Volume 5, Number 1, January - March 2001



  

HARRY BENJAMIN INTERNATIONAL GENDER DYSPHORIA ASSOCIATION'S

THE STANDARDS OF CARE FOR GENDER IDENTITY DISORDERS -- SIXTH VERSION

XIII. Post-Transition Follow-up

Long-term postoperative follow-up is encouraged in that it is one of the factors associated with a good psychosocial outcome. Follow-up is important to the patient's subsequent anatomic and medical health and to the surgeon's knowledge about the benefits and limitations of surgery.
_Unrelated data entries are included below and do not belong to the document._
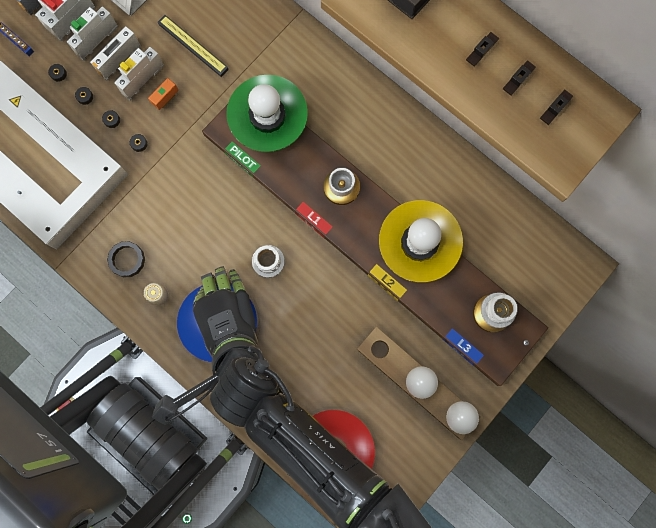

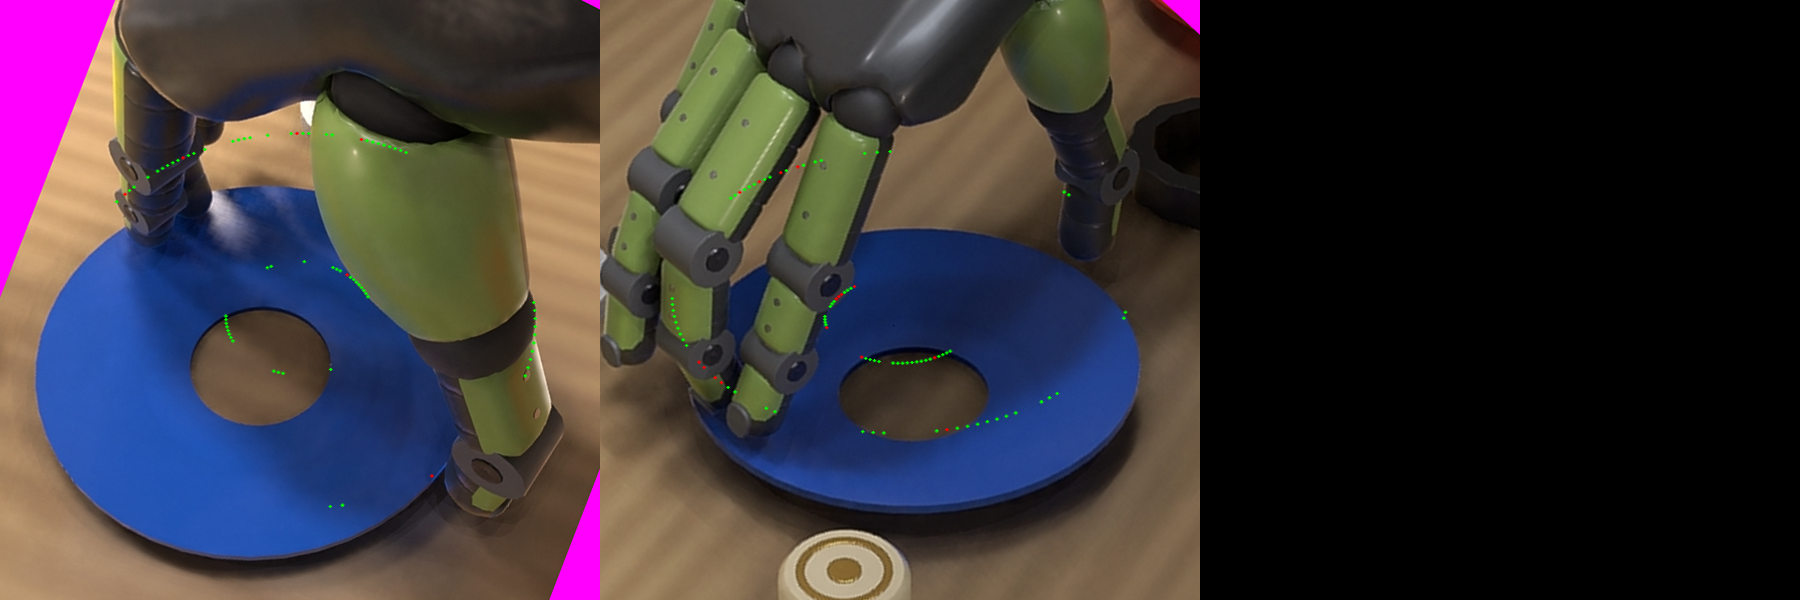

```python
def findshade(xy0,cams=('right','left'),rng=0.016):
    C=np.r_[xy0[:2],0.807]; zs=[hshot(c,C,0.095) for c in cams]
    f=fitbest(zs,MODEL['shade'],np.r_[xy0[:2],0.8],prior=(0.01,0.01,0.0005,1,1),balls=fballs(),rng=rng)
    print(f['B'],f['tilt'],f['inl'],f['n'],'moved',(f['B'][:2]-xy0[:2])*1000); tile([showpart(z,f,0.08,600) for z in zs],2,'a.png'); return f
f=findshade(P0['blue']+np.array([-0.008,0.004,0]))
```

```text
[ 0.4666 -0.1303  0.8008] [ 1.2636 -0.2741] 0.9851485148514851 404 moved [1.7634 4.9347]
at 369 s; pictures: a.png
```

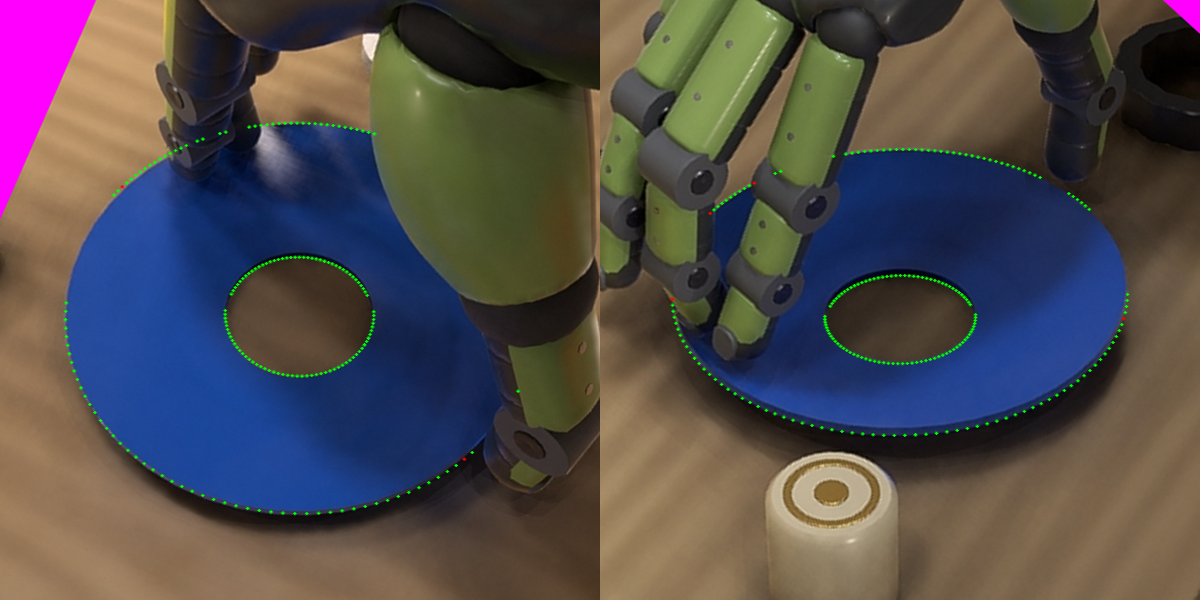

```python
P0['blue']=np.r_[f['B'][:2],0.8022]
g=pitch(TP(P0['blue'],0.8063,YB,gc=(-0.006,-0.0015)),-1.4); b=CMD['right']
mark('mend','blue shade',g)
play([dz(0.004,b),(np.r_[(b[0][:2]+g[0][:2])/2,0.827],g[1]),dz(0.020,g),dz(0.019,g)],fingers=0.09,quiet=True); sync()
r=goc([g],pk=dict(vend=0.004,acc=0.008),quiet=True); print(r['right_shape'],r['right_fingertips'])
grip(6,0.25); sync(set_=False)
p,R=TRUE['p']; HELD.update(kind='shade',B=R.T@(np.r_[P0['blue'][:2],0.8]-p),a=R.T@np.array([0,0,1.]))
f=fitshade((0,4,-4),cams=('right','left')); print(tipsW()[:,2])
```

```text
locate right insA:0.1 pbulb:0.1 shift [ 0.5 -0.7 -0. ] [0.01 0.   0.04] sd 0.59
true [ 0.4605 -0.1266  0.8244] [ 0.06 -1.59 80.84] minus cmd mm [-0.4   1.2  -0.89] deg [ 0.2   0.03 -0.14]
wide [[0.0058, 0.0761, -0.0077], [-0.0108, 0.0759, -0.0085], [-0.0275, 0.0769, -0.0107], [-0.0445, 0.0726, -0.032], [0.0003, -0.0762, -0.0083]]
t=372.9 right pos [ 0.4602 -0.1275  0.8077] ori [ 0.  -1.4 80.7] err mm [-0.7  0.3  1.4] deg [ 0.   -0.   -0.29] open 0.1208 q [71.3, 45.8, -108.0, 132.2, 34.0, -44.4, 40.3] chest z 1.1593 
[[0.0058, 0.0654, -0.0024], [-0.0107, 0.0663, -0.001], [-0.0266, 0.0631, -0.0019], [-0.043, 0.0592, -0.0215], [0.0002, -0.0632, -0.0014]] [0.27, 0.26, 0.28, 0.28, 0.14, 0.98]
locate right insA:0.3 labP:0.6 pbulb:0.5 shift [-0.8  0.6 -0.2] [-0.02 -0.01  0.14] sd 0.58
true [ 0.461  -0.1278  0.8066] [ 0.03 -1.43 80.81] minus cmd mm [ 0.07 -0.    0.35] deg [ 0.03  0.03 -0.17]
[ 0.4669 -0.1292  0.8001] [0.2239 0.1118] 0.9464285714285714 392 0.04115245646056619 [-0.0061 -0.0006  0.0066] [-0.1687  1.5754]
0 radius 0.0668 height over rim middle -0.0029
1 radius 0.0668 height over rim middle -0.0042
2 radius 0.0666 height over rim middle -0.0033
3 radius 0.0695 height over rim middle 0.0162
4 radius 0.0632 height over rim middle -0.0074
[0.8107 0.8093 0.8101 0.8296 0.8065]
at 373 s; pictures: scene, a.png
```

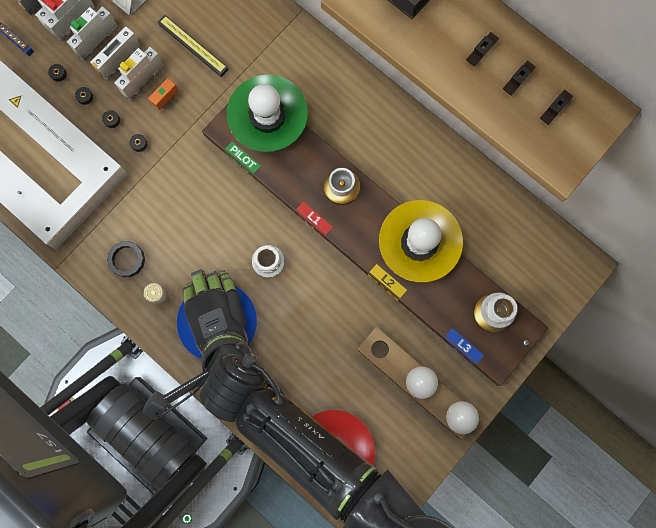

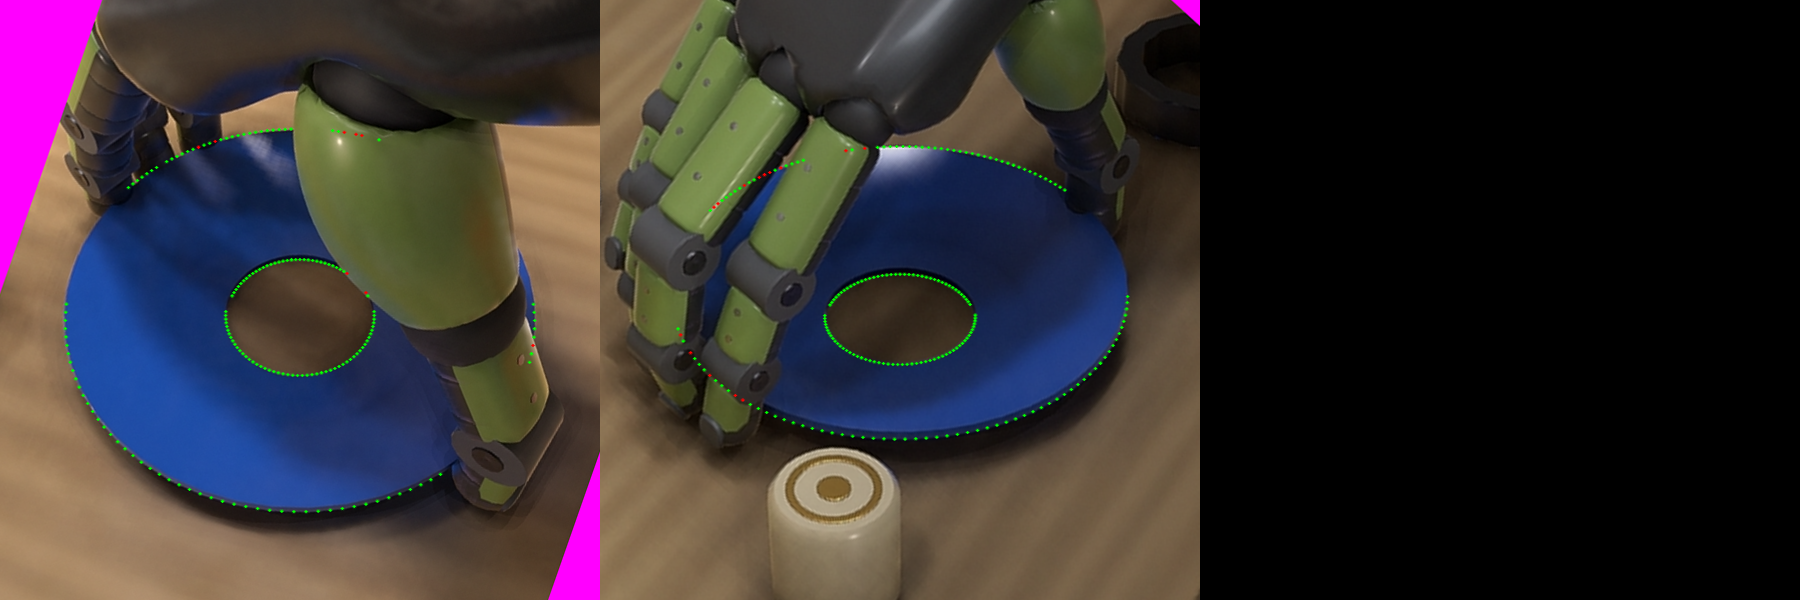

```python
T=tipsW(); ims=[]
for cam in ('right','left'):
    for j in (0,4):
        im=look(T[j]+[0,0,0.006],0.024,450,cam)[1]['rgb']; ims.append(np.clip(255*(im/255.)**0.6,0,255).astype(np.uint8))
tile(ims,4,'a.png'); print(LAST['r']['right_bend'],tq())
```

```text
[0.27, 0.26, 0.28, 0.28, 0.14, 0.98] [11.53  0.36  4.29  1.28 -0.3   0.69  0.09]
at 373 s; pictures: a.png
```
Long-term follow-up with the surgeon is recommended in all patients to ensure an optimal surgical outcome. Surgeons who operate on patients who are coming from long distances should include personal follow-up in their care plan and attempt to ensure affordable, local, long-term aftercare in the patient's geographic region. Postoperative patients may also sometimes exclude themselves from follow-up with the physician prescribing hormones, not recognizing that these physicians are best able to prevent, diagnose and treat possible long term medical conditions that are unique to hormonally and surgically treated patients. Postoperative patients should undergo regular medical screening according to recommended guidelines for their age. The need for follow-up extends to the mental health professional, who having spent a longer period of time with the patient than any other professional, is in an excellent position to assist in any post-operative adjustment difficulties.